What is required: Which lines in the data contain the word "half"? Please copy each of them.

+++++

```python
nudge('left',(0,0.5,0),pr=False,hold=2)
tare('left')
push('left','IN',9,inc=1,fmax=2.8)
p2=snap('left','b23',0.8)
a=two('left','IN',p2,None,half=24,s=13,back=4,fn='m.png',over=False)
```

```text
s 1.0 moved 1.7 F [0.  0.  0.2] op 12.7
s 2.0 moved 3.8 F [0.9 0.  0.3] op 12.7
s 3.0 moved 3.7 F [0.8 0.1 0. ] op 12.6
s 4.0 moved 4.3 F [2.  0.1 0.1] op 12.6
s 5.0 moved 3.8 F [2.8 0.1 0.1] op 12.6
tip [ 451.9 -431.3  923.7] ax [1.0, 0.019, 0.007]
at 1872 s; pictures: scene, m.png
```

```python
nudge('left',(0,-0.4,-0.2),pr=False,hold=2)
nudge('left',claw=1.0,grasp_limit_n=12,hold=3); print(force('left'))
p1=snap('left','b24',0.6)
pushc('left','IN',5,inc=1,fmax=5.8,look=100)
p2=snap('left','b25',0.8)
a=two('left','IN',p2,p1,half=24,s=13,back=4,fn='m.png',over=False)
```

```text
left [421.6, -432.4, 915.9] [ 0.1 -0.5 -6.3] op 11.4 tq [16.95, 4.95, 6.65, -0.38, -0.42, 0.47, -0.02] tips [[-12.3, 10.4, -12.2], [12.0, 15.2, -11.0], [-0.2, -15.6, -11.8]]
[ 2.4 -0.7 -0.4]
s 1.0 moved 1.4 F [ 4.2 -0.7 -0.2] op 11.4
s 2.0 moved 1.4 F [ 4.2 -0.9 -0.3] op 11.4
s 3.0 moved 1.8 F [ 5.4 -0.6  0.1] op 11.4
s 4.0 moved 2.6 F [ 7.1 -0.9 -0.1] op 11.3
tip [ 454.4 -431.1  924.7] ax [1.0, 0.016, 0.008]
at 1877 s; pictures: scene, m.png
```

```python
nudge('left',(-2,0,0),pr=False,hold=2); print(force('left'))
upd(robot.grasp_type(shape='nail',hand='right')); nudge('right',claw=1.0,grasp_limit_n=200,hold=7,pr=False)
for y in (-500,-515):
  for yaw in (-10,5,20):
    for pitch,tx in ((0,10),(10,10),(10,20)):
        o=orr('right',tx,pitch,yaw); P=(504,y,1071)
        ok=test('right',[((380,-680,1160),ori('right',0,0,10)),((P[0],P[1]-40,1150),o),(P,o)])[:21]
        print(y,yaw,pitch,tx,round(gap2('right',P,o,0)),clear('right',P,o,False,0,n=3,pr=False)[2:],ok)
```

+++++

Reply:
a=two('left','IN',p2,None,half=24,s=13,back=4,fn='m.png',over=False)
a=two('left','IN',p2,p1,half=24,s=13,back=4,fn='m.png',over=False)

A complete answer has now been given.